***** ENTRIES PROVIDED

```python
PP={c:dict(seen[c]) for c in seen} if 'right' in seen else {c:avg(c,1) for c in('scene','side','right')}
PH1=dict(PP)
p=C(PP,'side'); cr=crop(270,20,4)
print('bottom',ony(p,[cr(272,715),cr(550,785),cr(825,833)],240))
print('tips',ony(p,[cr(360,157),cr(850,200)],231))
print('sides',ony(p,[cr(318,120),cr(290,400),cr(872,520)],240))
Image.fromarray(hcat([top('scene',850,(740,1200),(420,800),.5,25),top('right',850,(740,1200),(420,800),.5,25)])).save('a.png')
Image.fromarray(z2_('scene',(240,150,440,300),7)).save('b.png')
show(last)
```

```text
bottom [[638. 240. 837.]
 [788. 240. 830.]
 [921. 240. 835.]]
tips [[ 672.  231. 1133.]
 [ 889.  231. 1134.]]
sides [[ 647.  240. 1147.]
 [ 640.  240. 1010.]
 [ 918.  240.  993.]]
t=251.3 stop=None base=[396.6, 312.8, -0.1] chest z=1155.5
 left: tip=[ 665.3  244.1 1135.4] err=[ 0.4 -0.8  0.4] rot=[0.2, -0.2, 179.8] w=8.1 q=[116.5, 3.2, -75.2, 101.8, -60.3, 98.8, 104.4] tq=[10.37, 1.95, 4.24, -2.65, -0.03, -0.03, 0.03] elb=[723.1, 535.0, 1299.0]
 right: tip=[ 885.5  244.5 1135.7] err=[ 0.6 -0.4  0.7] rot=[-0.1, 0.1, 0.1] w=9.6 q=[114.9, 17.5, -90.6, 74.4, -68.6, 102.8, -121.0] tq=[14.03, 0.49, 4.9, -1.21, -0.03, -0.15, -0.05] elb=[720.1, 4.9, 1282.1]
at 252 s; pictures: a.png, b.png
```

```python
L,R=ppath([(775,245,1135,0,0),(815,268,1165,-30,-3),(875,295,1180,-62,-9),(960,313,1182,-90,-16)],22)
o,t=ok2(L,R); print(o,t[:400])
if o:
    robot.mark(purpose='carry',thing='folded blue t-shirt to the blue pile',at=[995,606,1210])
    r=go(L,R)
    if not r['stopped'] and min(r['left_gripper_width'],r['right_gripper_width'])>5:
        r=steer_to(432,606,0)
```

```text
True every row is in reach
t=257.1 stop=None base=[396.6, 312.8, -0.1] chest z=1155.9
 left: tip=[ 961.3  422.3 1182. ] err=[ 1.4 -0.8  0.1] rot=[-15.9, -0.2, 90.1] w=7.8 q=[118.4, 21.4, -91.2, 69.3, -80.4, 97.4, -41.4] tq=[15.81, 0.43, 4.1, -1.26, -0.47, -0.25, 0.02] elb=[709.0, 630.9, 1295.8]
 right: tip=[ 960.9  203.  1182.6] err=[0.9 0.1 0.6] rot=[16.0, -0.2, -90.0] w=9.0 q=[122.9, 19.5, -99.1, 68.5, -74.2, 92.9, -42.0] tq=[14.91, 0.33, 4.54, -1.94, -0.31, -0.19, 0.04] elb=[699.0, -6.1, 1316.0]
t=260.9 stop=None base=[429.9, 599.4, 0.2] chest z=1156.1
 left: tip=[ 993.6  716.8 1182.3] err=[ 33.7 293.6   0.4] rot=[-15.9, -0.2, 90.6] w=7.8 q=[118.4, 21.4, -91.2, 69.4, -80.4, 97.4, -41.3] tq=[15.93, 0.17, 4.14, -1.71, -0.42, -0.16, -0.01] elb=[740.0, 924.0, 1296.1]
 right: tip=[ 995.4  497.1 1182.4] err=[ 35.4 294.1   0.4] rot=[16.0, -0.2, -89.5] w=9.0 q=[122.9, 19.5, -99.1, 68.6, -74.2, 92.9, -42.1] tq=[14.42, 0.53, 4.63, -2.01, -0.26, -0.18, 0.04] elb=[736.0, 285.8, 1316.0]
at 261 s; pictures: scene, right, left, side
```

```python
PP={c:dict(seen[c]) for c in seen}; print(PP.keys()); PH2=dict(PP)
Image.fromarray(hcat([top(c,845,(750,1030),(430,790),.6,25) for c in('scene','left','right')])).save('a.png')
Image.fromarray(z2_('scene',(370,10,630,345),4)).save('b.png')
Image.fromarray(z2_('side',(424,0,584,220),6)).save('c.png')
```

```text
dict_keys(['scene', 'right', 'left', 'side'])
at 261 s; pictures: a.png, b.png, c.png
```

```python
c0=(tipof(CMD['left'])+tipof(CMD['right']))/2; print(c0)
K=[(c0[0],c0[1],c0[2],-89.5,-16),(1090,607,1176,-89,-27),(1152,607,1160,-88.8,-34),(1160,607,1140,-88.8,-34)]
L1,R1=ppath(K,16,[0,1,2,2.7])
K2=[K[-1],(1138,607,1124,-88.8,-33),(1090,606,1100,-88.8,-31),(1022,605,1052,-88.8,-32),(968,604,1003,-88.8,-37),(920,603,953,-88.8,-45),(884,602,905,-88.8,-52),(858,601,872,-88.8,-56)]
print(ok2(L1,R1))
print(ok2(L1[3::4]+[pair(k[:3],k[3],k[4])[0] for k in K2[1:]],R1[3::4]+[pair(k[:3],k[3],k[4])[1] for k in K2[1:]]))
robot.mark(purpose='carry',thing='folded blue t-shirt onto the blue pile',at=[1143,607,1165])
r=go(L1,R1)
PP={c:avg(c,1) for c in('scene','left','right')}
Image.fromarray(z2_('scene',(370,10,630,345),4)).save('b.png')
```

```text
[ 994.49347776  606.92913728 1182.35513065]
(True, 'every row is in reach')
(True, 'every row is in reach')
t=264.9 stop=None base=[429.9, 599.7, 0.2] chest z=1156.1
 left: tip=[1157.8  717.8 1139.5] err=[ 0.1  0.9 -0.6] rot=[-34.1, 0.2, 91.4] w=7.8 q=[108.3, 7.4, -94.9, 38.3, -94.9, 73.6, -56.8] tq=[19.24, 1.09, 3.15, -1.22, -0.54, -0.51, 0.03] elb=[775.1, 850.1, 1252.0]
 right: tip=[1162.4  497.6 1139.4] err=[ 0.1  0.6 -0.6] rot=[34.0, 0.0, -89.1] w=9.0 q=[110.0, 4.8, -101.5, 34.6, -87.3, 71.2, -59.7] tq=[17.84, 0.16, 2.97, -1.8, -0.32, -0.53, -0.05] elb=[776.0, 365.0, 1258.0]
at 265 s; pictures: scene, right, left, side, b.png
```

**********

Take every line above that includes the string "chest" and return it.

t=251.3 stop=None base=[396.6, 312.8, -0.1] chest z=1155.5
t=257.1 stop=None base=[396.6, 312.8, -0.1] chest z=1155.9
t=260.9 stop=None base=[429.9, 599.4, 0.2] chest z=1156.1
t=264.9 stop=None base=[429.9, 599.7, 0.2] chest z=1156.1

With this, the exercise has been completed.